数学は非常に厳密です。厳密であるが故に、前に進むのに苦労する場合も多々あろうかと思われます。数学は紀元前から存在しますので数千年の歴史があります。その長い間に公理と呼ばれるシンプルないくつかの約束事を基に、さまざまな定理やそれを証明するための予備的問題(補題)などが積み重ねられて発展してきています。そして、定理は決して公理を破ることなく、また、新たに生まれた定理は、それ以前に確立された定理を決して覆すことなく体系立てられています。これはつまり、数式の持つ性質が保存されているということです。これは非常にありがたいことで、自然界の現象や工学的問題の性質を一度数式で表現できれば、後は数学の世界だけで答を導き出せる。ニュートンの運動の法則で言えば、質量mと加速度aがわかれば、そこに働きかけている力Fを測定しなくても、計算すればわかるということです。

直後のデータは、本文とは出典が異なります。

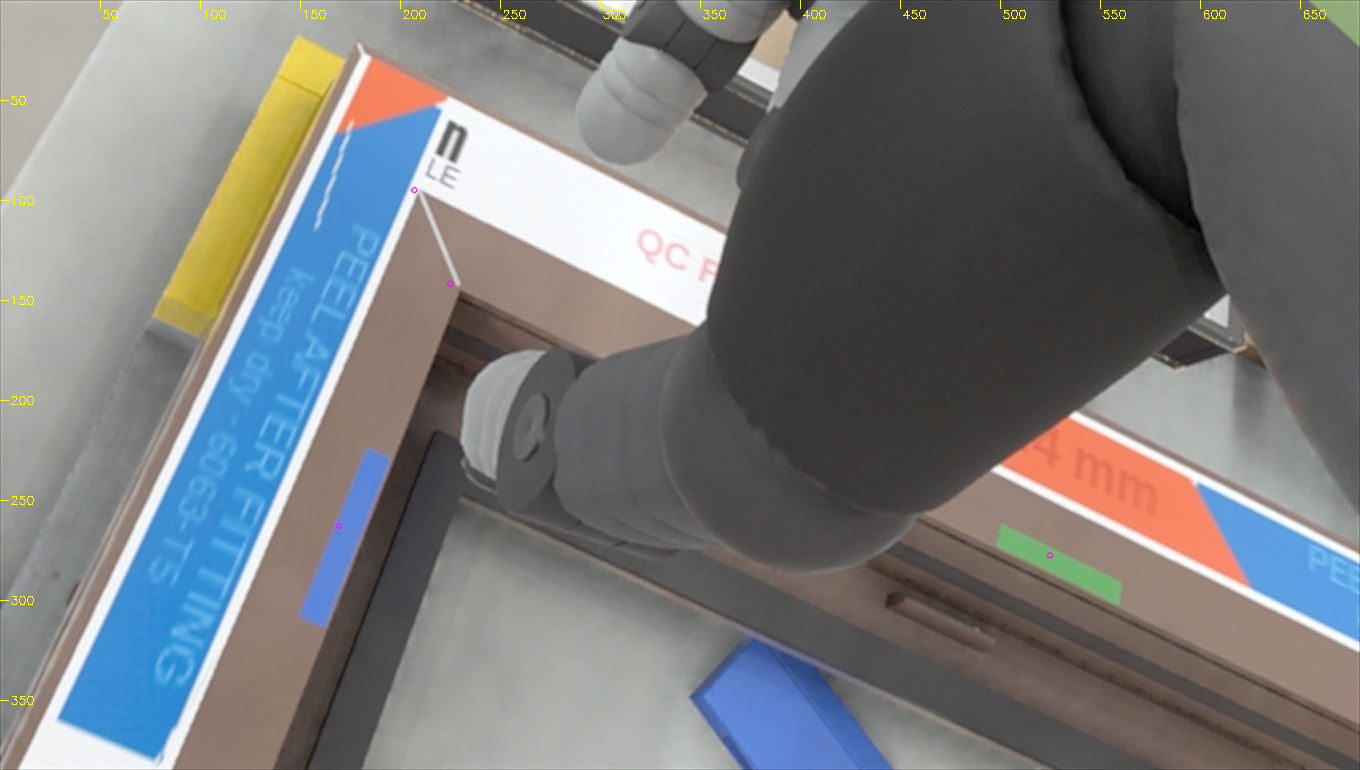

この最たるものが理論物理学でしょう。宇宙の構造は多分これから先も、決して“目で見る”ことはできないでしょう。しかし、数式で表すことにより、“心(頭)の目で見る”ことが できます。もちろん、性質を読み違えたら誤った答えになります。現にニュートン力学は、粒子の世界ではズレが生じることがわかり、その後の量子力学へと発展しています。このように数式から物ごとの理解が生まれる、ということは「数学を利用すると手を抜くことができる」とも言えるかと思うのです。

今回は、システム・制御系、構造系、そして自動車業界と、それぞれの第一線で活躍する方々に、数学の持つ可能性や有効性、また、数学に対する思いをそれぞれの立場から解説していただきました。数学の持つ表現力を改めて感じていただけると幸いに思います。